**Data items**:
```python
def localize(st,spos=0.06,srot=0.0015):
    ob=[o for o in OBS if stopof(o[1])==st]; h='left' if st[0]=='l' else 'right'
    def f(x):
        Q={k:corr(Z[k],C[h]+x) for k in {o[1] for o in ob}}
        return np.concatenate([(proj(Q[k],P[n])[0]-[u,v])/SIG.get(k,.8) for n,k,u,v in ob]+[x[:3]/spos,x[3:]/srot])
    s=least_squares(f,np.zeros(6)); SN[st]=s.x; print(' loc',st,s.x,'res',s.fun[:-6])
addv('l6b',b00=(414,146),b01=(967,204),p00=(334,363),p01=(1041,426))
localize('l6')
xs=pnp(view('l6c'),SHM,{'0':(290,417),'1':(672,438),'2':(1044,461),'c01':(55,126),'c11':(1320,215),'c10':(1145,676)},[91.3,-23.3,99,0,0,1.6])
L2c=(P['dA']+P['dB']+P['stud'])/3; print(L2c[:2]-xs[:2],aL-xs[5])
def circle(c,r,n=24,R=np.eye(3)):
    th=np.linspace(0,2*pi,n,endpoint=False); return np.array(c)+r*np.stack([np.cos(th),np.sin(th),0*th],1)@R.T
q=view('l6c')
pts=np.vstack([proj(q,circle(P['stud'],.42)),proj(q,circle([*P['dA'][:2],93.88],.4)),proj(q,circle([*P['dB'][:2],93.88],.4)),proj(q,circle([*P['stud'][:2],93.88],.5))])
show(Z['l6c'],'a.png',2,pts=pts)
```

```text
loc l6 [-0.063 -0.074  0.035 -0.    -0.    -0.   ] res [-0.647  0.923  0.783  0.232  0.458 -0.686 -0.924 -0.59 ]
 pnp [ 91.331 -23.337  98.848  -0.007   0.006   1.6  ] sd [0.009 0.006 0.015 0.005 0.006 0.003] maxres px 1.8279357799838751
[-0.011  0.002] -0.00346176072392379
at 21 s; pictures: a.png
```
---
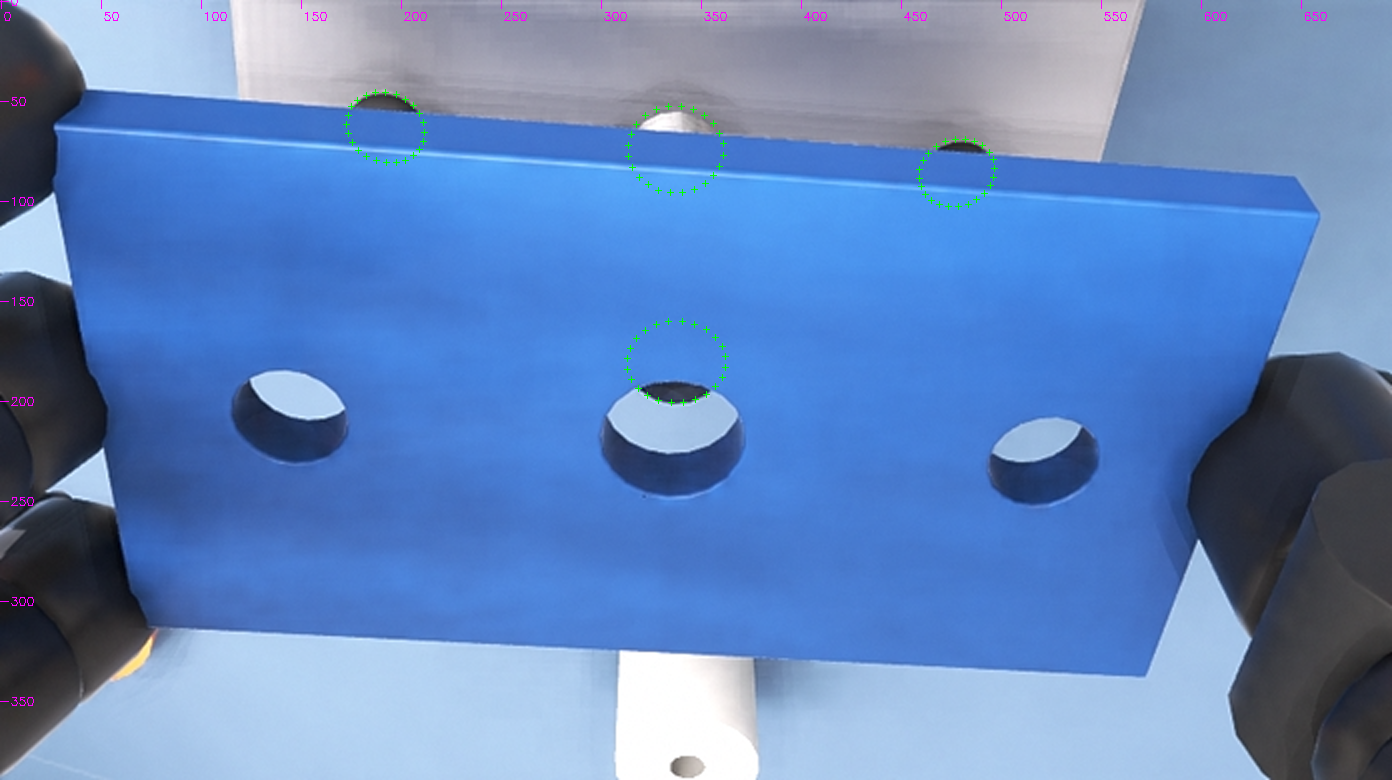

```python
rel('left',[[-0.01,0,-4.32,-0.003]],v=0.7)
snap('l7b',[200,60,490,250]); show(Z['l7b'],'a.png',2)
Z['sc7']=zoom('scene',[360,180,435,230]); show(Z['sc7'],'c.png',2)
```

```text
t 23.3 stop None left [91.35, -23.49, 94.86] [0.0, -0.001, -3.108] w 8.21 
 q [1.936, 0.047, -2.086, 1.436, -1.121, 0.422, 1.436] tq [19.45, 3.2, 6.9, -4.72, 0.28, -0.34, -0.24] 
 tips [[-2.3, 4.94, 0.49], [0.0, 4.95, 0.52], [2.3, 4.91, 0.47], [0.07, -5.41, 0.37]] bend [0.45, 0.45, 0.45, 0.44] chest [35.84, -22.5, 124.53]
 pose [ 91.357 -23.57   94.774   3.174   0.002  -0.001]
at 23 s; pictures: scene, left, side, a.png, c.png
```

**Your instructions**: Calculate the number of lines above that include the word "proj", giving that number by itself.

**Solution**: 2